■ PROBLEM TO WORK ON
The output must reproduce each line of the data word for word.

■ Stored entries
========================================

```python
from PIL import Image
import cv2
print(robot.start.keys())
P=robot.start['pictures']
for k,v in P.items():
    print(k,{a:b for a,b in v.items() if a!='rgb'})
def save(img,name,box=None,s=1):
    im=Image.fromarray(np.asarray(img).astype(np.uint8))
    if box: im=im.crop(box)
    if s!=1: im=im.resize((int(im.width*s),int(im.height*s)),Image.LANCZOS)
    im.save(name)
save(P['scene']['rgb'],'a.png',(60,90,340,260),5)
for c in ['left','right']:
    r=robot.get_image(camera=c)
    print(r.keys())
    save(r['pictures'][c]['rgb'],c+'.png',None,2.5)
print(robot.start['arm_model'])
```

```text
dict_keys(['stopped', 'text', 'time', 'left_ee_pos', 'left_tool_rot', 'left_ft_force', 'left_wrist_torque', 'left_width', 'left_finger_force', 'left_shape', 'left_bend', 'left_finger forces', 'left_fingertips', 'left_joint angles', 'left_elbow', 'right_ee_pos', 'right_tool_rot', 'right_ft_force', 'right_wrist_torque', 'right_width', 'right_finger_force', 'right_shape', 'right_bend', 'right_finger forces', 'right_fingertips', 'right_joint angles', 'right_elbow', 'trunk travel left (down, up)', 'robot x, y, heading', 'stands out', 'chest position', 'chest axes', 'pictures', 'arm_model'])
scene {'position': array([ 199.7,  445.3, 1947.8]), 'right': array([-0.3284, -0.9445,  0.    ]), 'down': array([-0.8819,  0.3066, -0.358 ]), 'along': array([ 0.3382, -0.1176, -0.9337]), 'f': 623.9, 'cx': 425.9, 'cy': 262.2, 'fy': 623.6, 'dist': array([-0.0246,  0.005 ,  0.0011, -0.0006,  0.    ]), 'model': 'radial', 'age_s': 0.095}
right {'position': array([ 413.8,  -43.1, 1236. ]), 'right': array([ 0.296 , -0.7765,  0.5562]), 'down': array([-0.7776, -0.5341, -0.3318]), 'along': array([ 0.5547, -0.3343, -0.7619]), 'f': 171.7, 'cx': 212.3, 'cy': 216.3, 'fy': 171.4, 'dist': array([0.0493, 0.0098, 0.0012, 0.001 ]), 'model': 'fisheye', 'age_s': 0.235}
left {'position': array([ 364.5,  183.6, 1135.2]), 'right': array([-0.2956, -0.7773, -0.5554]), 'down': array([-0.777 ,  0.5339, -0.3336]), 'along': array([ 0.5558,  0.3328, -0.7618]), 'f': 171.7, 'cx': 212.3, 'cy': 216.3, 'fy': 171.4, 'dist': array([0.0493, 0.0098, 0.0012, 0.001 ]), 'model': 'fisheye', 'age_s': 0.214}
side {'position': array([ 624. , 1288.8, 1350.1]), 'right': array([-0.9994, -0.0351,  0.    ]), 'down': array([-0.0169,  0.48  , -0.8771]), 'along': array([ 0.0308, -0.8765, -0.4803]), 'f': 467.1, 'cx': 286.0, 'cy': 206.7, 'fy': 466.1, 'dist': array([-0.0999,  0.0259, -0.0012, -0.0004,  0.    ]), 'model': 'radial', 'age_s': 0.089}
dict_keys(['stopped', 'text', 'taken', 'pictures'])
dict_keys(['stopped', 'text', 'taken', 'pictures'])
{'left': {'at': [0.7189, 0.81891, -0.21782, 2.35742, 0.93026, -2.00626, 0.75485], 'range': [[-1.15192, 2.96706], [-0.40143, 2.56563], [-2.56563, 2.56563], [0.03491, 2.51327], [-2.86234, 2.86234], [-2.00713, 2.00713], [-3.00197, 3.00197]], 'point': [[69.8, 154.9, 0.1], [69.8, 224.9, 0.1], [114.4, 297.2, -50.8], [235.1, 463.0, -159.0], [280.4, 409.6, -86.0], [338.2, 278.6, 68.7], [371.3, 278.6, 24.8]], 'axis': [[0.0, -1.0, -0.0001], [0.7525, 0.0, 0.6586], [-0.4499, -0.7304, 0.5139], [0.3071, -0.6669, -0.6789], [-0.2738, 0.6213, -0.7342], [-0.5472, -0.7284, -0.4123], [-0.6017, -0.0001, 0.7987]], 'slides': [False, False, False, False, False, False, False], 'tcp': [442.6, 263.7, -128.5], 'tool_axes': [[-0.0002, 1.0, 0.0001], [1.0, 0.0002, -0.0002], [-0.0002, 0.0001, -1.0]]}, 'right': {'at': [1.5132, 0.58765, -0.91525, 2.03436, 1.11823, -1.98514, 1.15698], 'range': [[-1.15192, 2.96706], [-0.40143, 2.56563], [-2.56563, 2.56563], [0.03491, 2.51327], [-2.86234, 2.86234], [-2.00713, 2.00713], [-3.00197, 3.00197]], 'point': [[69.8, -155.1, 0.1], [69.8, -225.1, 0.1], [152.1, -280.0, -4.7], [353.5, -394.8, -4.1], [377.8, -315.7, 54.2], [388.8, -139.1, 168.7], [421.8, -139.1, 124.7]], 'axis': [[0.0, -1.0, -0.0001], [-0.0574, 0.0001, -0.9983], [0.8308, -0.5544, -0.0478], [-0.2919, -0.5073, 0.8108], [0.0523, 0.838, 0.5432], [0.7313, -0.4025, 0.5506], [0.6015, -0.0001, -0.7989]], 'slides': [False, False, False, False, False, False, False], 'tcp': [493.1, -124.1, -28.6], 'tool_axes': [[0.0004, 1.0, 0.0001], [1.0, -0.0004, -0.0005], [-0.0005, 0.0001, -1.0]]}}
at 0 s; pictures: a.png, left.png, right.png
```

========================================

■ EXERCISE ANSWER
```python
from PIL import Image
import cv2
print(robot.start.keys())
P=robot.start['pictures']
for k,v in P.items():
    print(k,{a:b for a,b in v.items() if a!='rgb'})
def save(img,name,box=None,s=1):
    im=Image.fromarray(np.asarray(img).astype(np.uint8))
    if box: im=im.crop(box)
    if s!=1: im=im.resize((int(im.width*s),int(im.height*s)),Image.LANCZOS)
    im.save(name)
save(P['scene']['rgb'],'a.png',(60,90,340,260),5)
for c in ['left','right']:
    r=robot.get_image(camera=c)
    print(r.keys())
    save(r['pictures'][c]['rgb'],c+'.png',None,2.5)
print(robot.start['arm_model'])
```

```text
dict_keys(['stopped', 'text', 'time', 'left_ee_pos', 'left_tool_rot', 'left_ft_force', 'left_wrist_torque', 'left_width', 'left_finger_force', 'left_shape', 'left_bend', 'left_finger forces', 'left_fingertips', 'left_joint angles', 'left_elbow', 'right_ee_pos', 'right_tool_rot', 'right_ft_force', 'right_wrist_torque', 'right_width', 'right_finger_force', 'right_shape', 'right_bend', 'right_finger forces', 'right_fingertips', 'right_joint angles', 'right_elbow', 'trunk travel left (down, up)', 'robot x, y, heading', 'stands out', 'chest position', 'chest axes', 'pictures', 'arm_model'])
scene {'position': array([ 199.7,  445.3, 1947.8]), 'right': array([-0.3284, -0.9445,  0.    ]), 'down': array([-0.8819,  0.3066, -0.358 ]), 'along': array([ 0.3382, -0.1176, -0.9337]), 'f': 623.9, 'cx': 425.9, 'cy': 262.2, 'fy': 623.6, 'dist': array([-0.0246,  0.005 ,  0.0011, -0.0006,  0.    ]), 'model': 'radial', 'age_s': 0.095}
right {'position': array([ 413.8,  -43.1, 1236. ]), 'right': array([ 0.296 , -0.7765,  0.5562]), 'down': array([-0.7776, -0.5341, -0.3318]), 'along': array([ 0.5547, -0.3343, -0.7619]), 'f': 171.7, 'cx': 212.3, 'cy': 216.3, 'fy': 171.4, 'dist': array([0.0493, 0.0098, 0.0012, 0.001 ]), 'model': 'fisheye', 'age_s': 0.235}
left {'position': array([ 364.5,  183.6, 1135.2]), 'right': array([-0.2956, -0.7773, -0.5554]), 'down': array([-0.777 ,  0.5339, -0.3336]), 'along': array([ 0.5558,  0.3328, -0.7618]), 'f': 171.7, 'cx': 212.3, 'cy': 216.3, 'fy': 171.4, 'dist': array([0.0493, 0.0098, 0.0012, 0.001 ]), 'model': 'fisheye', 'age_s': 0.214}
side {'position': array([ 624. , 1288.8, 1350.1]), 'right': array([-0.9994, -0.0351,  0.    ]), 'down': array([-0.0169,  0.48  , -0.8771]), 'along': array([ 0.0308, -0.8765, -0.4803]), 'f': 467.1, 'cx': 286.0, 'cy': 206.7, 'fy': 466.1, 'dist': array([-0.0999,  0.0259, -0.0012, -0.0004,  0.    ]), 'model': 'radial', 'age_s': 0.089}
dict_keys(['stopped', 'text', 'taken', 'pictures'])
dict_keys(['stopped', 'text', 'taken', 'pictures'])
{'left': {'at': [0.7189, 0.81891, -0.21782, 2.35742, 0.93026, -2.00626, 0.75485], 'range': [[-1.15192, 2.96706], [-0.40143, 2.56563], [-2.56563, 2.56563], [0.03491, 2.51327], [-2.86234, 2.86234], [-2.00713, 2.00713], [-3.00197, 3.00197]], 'point': [[69.8, 154.9, 0.1], [69.8, 224.9, 0.1], [114.4, 297.2, -50.8], [235.1, 463.0, -159.0], [280.4, 409.6, -86.0], [338.2, 278.6, 68.7], [371.3, 278.6, 24.8]], 'axis': [[0.0, -1.0, -0.0001], [0.7525, 0.0, 0.6586], [-0.4499, -0.7304, 0.5139], [0.3071, -0.6669, -0.6789], [-0.2738, 0.6213, -0.7342], [-0.5472, -0.7284, -0.4123], [-0.6017, -0.0001, 0.7987]], 'slides': [False, False, False, False, False, False, False], 'tcp': [442.6, 263.7, -128.5], 'tool_axes': [[-0.0002, 1.0, 0.0001], [1.0, 0.0002, -0.0002], [-0.0002, 0.0001, -1.0]]}, 'right': {'at': [1.5132, 0.58765, -0.91525, 2.03436, 1.11823, -1.98514, 1.15698], 'range': [[-1.15192, 2.96706], [-0.40143, 2.56563], [-2.56563, 2.56563], [0.03491, 2.51327], [-2.86234, 2.86234], [-2.00713, 2.00713], [-3.00197, 3.00197]], 'point': [[69.8, -155.1, 0.1], [69.8, -225.1, 0.1], [152.1, -280.0, -4.7], [353.5, -394.8, -4.1], [377.8, -315.7, 54.2], [388.8, -139.1, 168.7], [421.8, -139.1, 124.7]], 'axis': [[0.0, -1.0, -0.0001], [-0.0574, 0.0001, -0.9983], [0.8308, -0.5544, -0.0478], [-0.2919, -0.5073, 0.8108], [0.0523, 0.838, 0.5432], [0.7313, -0.4025, 0.5506], [0.6015, -0.0001, -0.7989]], 'slides': [False, False, False, False, False, False, False], 'tcp': [493.1, -124.1, -28.6], 'tool_axes': [[0.0004, 1.0, 0.0001], [1.0, -0.0004, -0.0005], [-0.0005, 0.0001, -1.0]]}}
at 0 s; pictures: a.png, left.png, right.png
```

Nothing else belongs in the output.